これらの航空機燃料が機体表面を被覆した状態で燃焼時間が数分継続したが、機体本体の外部表面は燃焼しなかった。少なくとも脱出開始時点では、主翼より前方部の機体表面の初期火災は消えていた。


すなわち、航空機の燃料を大量に浴びた機体は、脱出終了までの数十分に渡り、外部表面は燃えず乗客の安全確保には十分な時間を与えることに成功した。それだけの十分な耐火性があったと見るべきでは。

NHK報道の焼け落ちるまでの様子は、エンジン付近と胴体下部の燃焼が継続しており、それと共に、脱出後と見られる左後方ドアから内部での燃焼が広がった。
次第に機体中央部(主翼付近)へと火焔が進み、窓が割れて内部に酸素が供給されたことで機体内部温度が非常に高温となったと見られ、機体の屋根部分へと着火、外部に火炎が出て開放空間となってからは燃焼が止まらなくなったようだった。


キャビン後方が焼け始めた時点で、消防隊の数や放水量が確保できていれば主翼基部付近で火の勢いを止めることはできたかもしれないが、機体の左側で消火作業をしていた消防車がたったの2台(右側の草むら側は勿論ゼロだ)では、放水の絶対量が不足していた。


見えてる範囲では、ランディングギアの主脚付近が高温に晒されたことでタイヤが燃焼したままとなり、機体下部の温度が上がり続けたこともキャビン内部の燃焼が止まらなくなった一因なのかもしれない、と思えた。
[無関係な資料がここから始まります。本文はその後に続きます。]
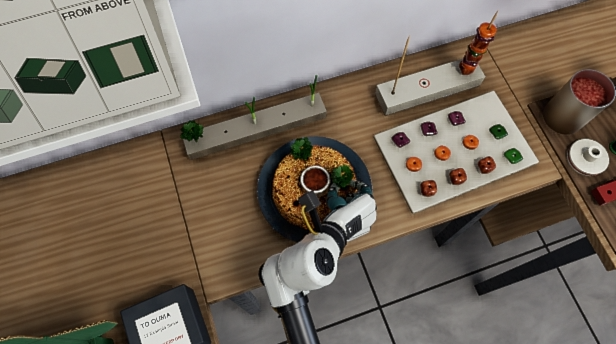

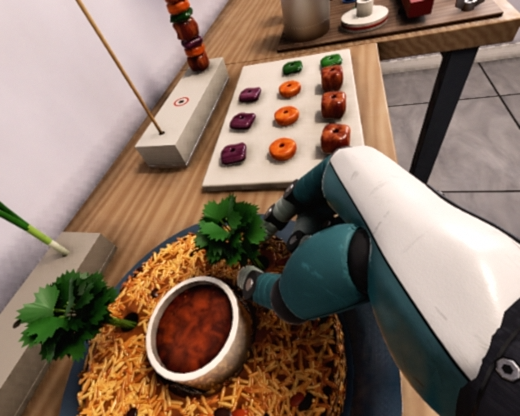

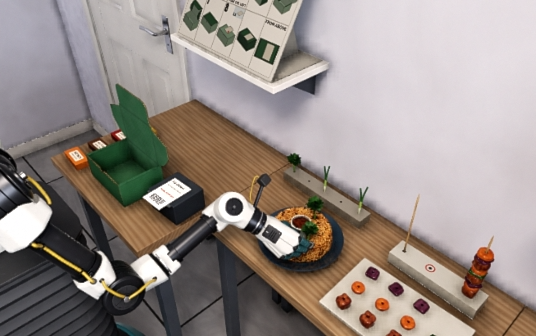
少なくとも、開放空間での「主翼の爆発、燃焼」は回避されており、燃料タンクへの早期引火という事態は生じなかったし、胴体部分の全焼が起こっても主翼は両翼とも残っていたというのが事実である。
特に右主翼は「消防による放水」がない状態であったにも関わらず、完全に焼損することはなかった。


炭素繊維複合材料(CFRP)の可燃性や耐火性に問題があり、事故機の損害が大きいとか乗客の安全性を脅かした、ということは見られてないように思える、というのが、当方の感想(結論)である。